Commentary

Guest commentary: Early trials support use of CAR T-cell therapy in glioblastoma

Marcela V. Maus

In this guest commentary, Marcela V. Maus, MD, PhD, assistant professor of medicine at Harvard Medical School and director of cellular immunotherapy at Massachusetts General Hospital Cancer Center, discusses early research regarding the use of chimeric antigen receptor (CAR) T-cell therapy for the treatment of glioblastoma following the approval of tisagenlecleucel -T suspension ( Kymriah , Novartis), the first CAR T - cell therapy approved in the United States.

The data for glioblastoma are much younger than the data that went into the registration trials for acute lymphoblastic leukemia and the approval of tisagenlecleucel-T suspension, which is composed of genetically modified T cells that target CD19. Three trials in glioblastoma are underway — all phase 1, early investigational research.

At City of Hope, Christine Brown, PhD, and colleagues are targeting IL13R2 by administering the therapy within the tumor and into the ventricles. What’s pretty remarkable about that trial is that they had a patient who experienced complete regression of multiple lesions after several infusions of the CAR T cells; they published that data last year. An open trial at Baylor is using CAR T cells to target HER-2. Duke also has a fairly new trial open. We recently published a paper on our CAR T-cell trial in glioblastoma that we had open at Penn while I was there, but that trial is closed to enrollment and is not ongoing.

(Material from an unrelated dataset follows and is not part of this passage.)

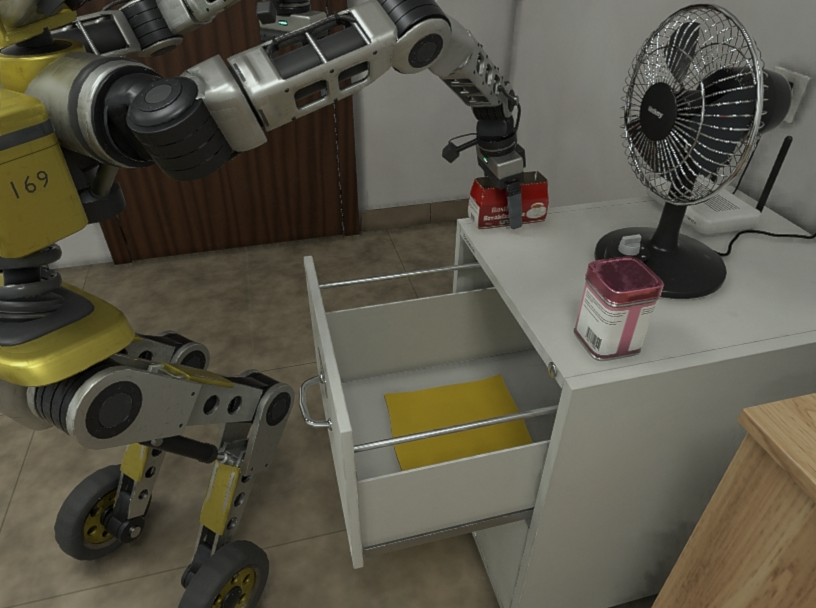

We haven’t seen the same toxicity profile of CD19 CAR T-cell therapy in the glioblastoma trials. We haven’t seen patients with systemic cytokine release syndrome, fevers or low blood pressure; or the neurologic toxicity that has been observed with CD19 CAR T-cell therapy. Patients with glioblastoma have a more significant baseline neurologic issue due to the nature of the tumor type, the need for resection for the disease and, in some cases, radiation treatment. As a result, some of these patients may be prone to seizures or other neurologic events, but we haven’t seen anything manifest in a similar enough way where one could say, ‘Oh, yes, we saw that with CD19 CAR T-cell therapy, too.’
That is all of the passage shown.